JAKARTA — Kejaksaan Agung (Kejagung) mengambil langkah memasukan unsur kerusakan lingkungan sebagai kerugian negara. Salah satunya dalam perkara dugaan tindak pidana korupsi tata niaga komoditas timah.
Kejagung bekerja sama dengan ahli lingkungan untuk menghitung kerugian perekonomian negara yang disebabkan dugaan tindak pidana korupsi tata niaga komoditas timah di wilayah Izin Usaha Pertambangan (IUP) PT Timah Tbk tahun 2015-2022. Di mana, kerugian atas kerusakan lingkungan ditaksir mencapai Rp271 triliun.

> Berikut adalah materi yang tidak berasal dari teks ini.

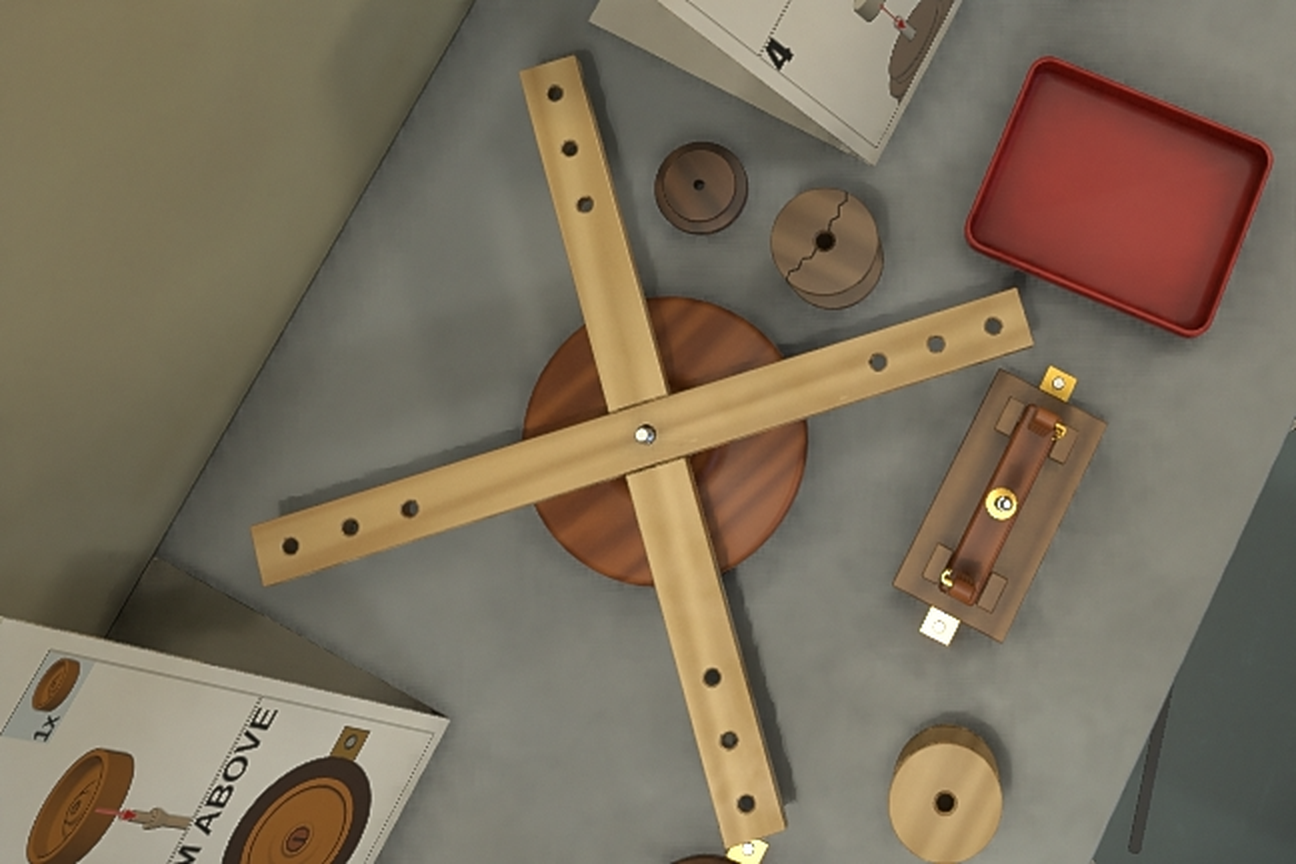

Menurut ahli hukum pidana dari Universitas Muhammadiyah Jakarta (UMJ) Chairul Huda, kerusakan lingkungan sebagai kerugian negara merupakan hal yang dapat diterima. Meski begitu, untuk membuktikannya, Kejagung perlu menggandeng Badan Pemeriksa Keuangan (BPK) dalam melakukan audit.

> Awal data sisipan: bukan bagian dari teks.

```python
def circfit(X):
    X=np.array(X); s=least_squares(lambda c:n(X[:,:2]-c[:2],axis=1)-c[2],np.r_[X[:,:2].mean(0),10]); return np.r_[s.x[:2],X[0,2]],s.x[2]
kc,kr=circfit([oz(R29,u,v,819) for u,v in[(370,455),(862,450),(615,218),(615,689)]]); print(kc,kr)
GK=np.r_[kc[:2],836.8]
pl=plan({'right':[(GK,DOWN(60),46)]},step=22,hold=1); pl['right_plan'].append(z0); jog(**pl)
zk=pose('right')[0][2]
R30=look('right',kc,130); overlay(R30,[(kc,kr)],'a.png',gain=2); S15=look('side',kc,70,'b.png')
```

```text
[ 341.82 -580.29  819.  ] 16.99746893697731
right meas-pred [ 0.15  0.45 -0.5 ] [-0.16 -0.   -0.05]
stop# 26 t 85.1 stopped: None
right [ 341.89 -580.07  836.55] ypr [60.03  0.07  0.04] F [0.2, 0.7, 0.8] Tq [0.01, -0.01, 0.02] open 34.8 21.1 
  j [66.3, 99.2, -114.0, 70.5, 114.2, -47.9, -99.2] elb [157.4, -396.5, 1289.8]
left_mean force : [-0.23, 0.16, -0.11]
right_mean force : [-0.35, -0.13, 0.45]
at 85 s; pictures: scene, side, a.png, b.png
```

"Untuk membuktikan adanya kerugian perekonomian negara itu termasuk kerugian karena kerusakan ekologis kan itu harus berdasarkan audit BPK,” kata Chairul Huda kepada wartawan, Jumat 23 Februari 2024.
Dalam kerangka undang-undang, Huda menjelaskan bahwa ada dua bentuk kerugian, yaitu kerugian keuangan negara yang terkait dengan APBN dan APBD, dan kerugian perekonomian negara. Sebagai contoh, kerugian perekonomian negara dapat muncul dalam kasus ekspor minyak CPO, di mana negara harus memberikan Bantuan Langsung (Tunai) sebagai respons terhadap gangguan perekonomian.
"Karena gangguan perekonomian yang timbul akibat ekspor CPO di maksud jadi memang ada harus ada perhitungan yang nyata dianggap sebagai sebuah kerugian katakanlah seperti itu," tuturnya.
Huda menambahkan, dengan merujuk pada kasus tindak pidana korupsi lainnya, seperti lahan kelapa sawit yang melibatkan terdakwa Surya Darmadi. Dalam kasus ini, awalnya kerugian ekologis diakui sebagai kerugian perekonomian negara, tetapi Mahkamah Agung (MA) menolak klaim tersebut.